Financing

Chipotle posts highest profit margins since 2015

The burrito chain credits price increases, fewer promos and lower beef prices for its 24.5% operating margins in Q2—the best since it was plagued by food safety incidents six years ago.
Chipotle Mexican Grill
Photo courtesy of Chipotle

Chipotle Mexican Grill reported its highest profit margins since 2015 on Tuesday.

Restaurant-level operating margins were 24.5% for the second quarter ended June 30—Chipotle’s highest since it was hit with a food safety crisis six years ago—and an increase from 12.2% for the same period a year ago, the company said.

“The improvement was driven primarily by leverage from comparable restaurant sales including menu price increases, lower promotional activity as well as lower beef prices, partially offset by higher costs associated with new menu items, wage inflation for one month of the second quarter, and avocados,” Chipotle said in a statement.

Chipotle recently raised its menu prices by about 4%, after earlier boosting prices on delivery orders an average of 13%.

Chipotle’s margins had suffered in recent quarters because of the high cost of delivery transactions.

The fast casual’s revenue in Q2 soared 38.7%, to $1.9 billion.
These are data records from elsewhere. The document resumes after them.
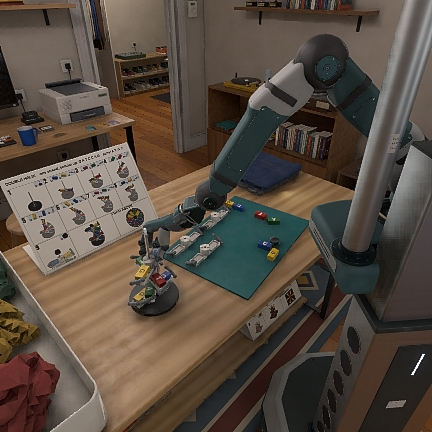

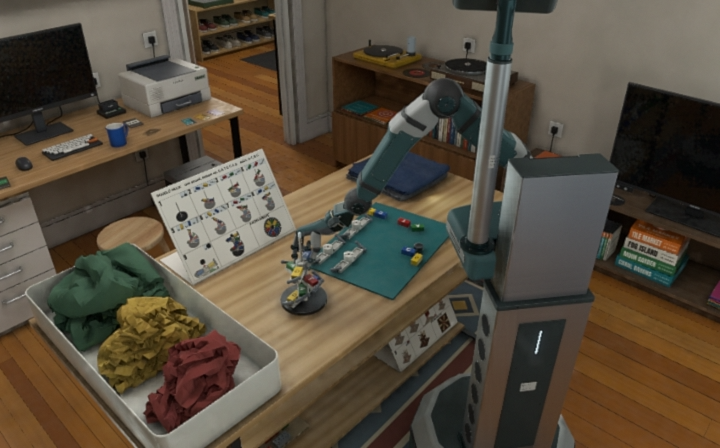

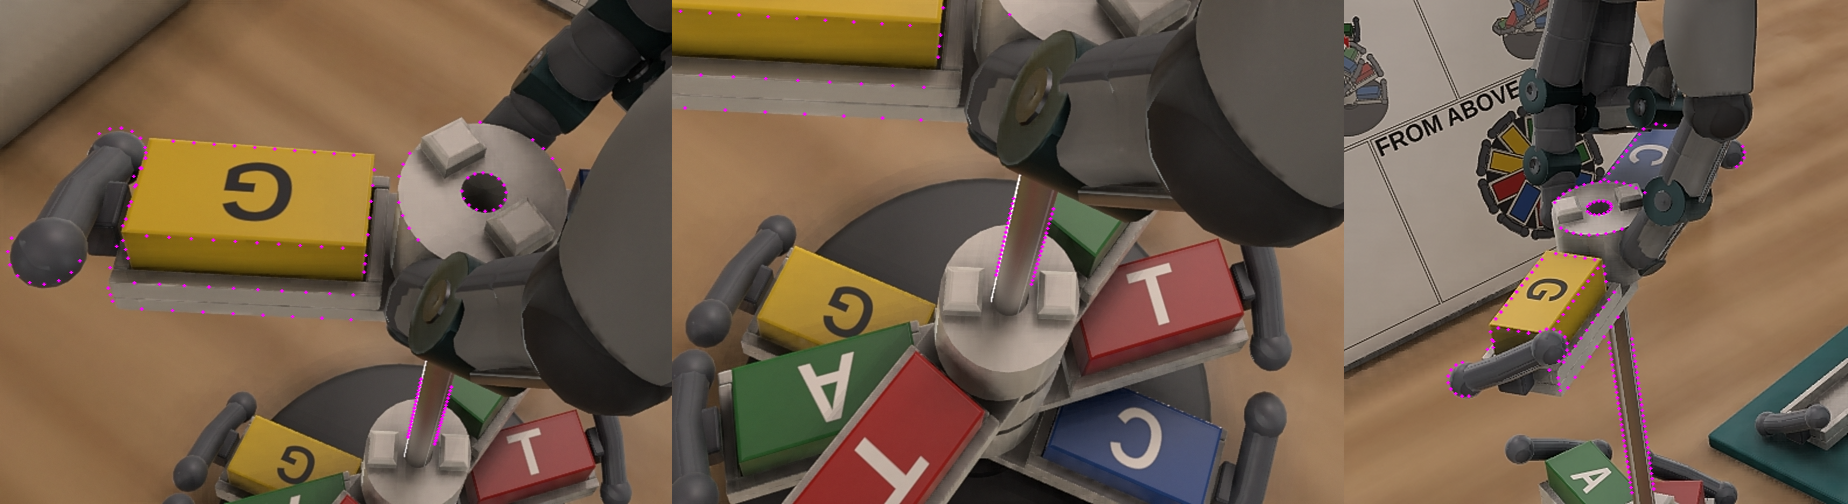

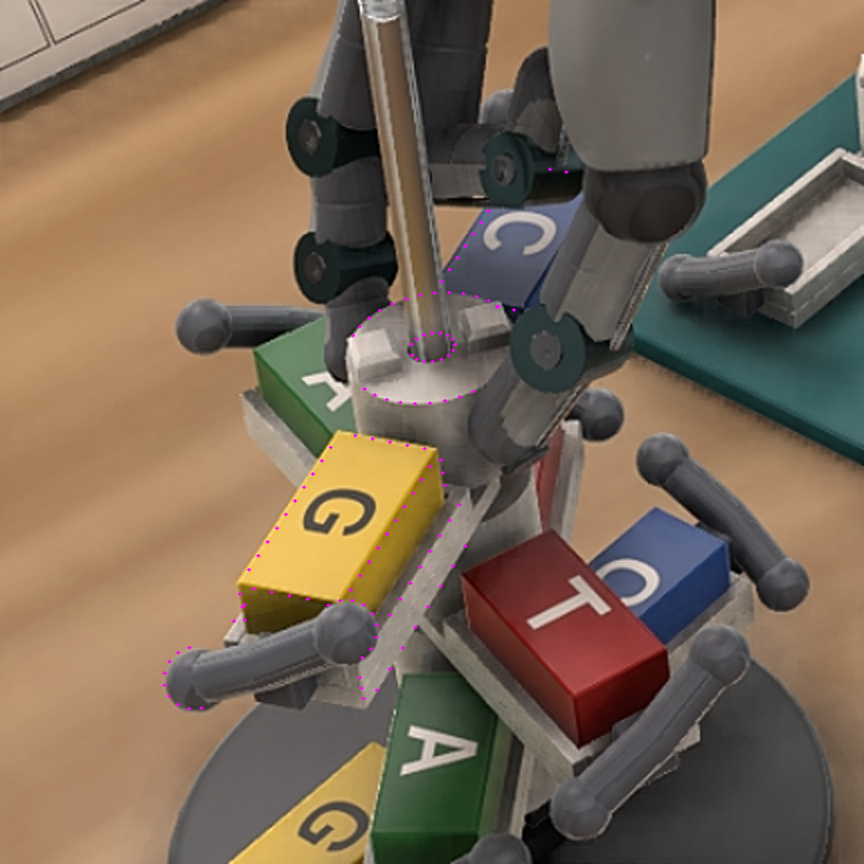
Same-store sales were up 31.2% over the same period last year, a period in which the country was still deep in the midst of the pandemic.

The Newport Beach, Calif.-based chain said in a statement it expects its third quarter same-store sales to be in the “low to mid double-digits range.”

Chipotle, which has previously said it plans to open at least 200 units this year, opened a net new 51 restaurants (including five closures) during the quarter for a total store count of 2,853. During the quarter, 45 of the 56 total new restaurants included a Chipotlane. More than 70% of Chipotle’s new restaurants this year will have the order ahead-pickup lane.

Last quarter, Chipotle opened 40 new restaurants—26 of which included a Chipotlane.

Digital sales dipped a bit as a percentage of all transactions from the previous quarter, to 48.5% of sales, as more customers return to in-restaurant transactions. A little more than half of those digital sales were from higher-margin order-ahead transactions. The chain counts about 23 million members in its loyalty program.

Dine-in business has rebounded by about 70% as the pandemic eases and the chain has hung onto about 80% of its digital sales gains from 2020, CEO Brian Niccol told analysts Tuesday.

“We are seeing more business at lunch,” Niccol said. “We’re starting to see clearly people return to work or return to normal behaviors throughout the day. The lunch occasion is definitely coming back while we hang on to all these new occasions around dinner.”